PS3-13: Re-Identification Risk Associated with Sharing Linked Genomic and Phenotypic Data from the Kaiser Permanente Research Program on Genes, Environment and Health (RPGEH)

Background/Aims It is now understood that conventional de-identification methods such as the HIPAA Safe Harbor standard do not guarantee anonymity of patient records, which may be vulnerable to a variety of attacks aimed at re-identifying confidential information. We present an analytic framework for evaluating these risks quantitatively in order to be able to explicitly balance privacy and scientific utility. As a concrete example, we examine implications for patient privacy of plans to deposit over 70,000 full-genome genotypes and associated clinical data in the dbGaP federally-managed data repository, as a component of a NIH-funded study conducted by the Research Program on Genes, Environment, and Health (RPGEH) at the Kaiser Permanente Northern California Division of Research (KPNC DOR). Risks are examined from multiple perspectives and risk reduction strategies discussed.

Methods Two analytic approaches are described: (1) “k-anonymization”, which computes risk based only on the distribution of cell sizes in the disclosed dataset; and (2) “k-map” which takes account of the characteristics of potential reference datasets – e.g., voter rolls, disease registries - which may be available to the attacker. Probabilities of re-identification were computed using a random sample of records from actual study participants, and assumed disclosure of the following phenotypic attributes: 5-year age group, sex, race (5 categories) and a set of 22 ICD9-defined common diseases. For method 2, the KPNC EMR was used as a proxy for a highly informative reference dataset.

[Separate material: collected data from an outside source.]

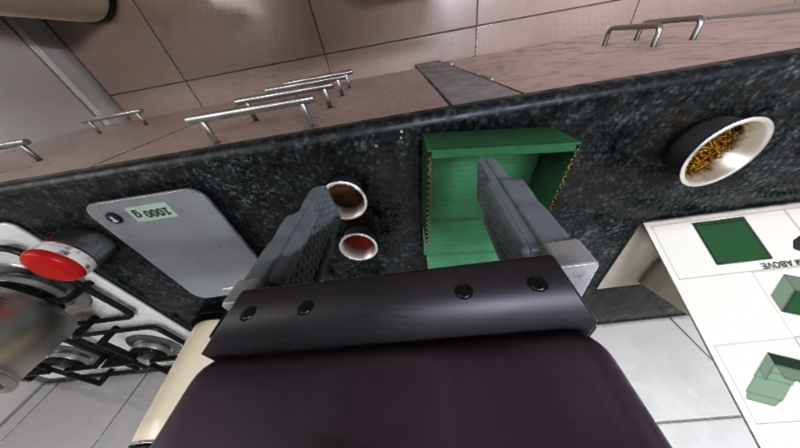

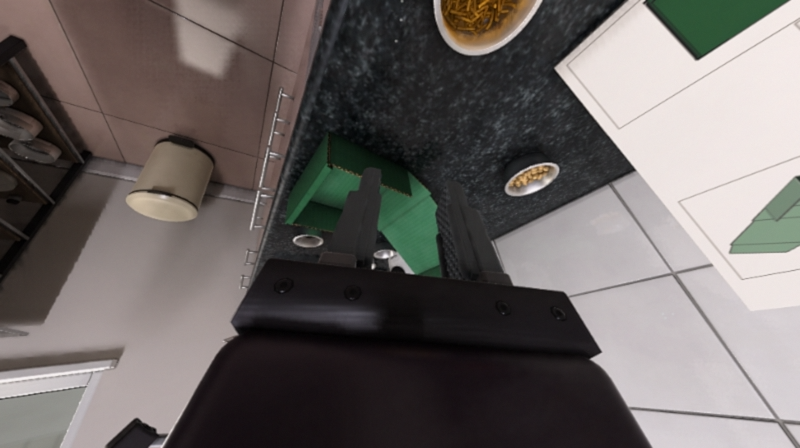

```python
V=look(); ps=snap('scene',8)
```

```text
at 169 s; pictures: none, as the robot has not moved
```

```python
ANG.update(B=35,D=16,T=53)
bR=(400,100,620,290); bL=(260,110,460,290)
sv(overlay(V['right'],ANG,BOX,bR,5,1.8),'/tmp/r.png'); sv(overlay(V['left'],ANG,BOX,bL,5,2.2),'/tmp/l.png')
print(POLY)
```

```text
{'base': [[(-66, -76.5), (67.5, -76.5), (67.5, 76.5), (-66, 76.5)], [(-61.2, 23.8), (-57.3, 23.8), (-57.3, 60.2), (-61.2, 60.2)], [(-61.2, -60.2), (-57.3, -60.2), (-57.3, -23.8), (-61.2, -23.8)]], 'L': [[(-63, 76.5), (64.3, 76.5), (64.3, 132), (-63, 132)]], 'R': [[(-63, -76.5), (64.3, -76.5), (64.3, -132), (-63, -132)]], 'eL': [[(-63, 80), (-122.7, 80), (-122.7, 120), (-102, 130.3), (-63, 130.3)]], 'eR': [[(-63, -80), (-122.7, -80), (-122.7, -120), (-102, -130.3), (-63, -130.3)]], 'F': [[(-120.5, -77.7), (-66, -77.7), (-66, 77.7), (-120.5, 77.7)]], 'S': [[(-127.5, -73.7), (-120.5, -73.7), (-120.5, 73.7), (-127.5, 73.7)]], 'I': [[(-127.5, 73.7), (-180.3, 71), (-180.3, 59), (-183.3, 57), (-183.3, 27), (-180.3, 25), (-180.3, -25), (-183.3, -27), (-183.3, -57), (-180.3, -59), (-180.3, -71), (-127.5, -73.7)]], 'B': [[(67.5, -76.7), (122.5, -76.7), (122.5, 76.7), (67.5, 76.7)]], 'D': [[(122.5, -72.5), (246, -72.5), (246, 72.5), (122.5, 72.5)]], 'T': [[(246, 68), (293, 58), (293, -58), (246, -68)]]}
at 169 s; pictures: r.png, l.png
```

Results The first method tended to yield very conservative estimates of risk: 9.5% of subjects in the disclosed dataset had unique phenotypic attributes, while 18% were in cells of size <5 and 24% were in cells of size <10. Factoring in characteristics of potential reference datasets, method 2, yielded substantially lower levels of risk: 2% of subjects were distinct, 4% in cells size <5, and 6% in cells of size <10.

Conclusions Assessment of re-identification risk of disclosed genomic-phenotypic data is complex, involving differing stakeholders’ perspectives, attack types, and characteristics of both the disclosed data and the surrounding information environment. However, reasonable assumptions can be made which allow quantitative estimates of risk, and suggest strategies for risk reduction.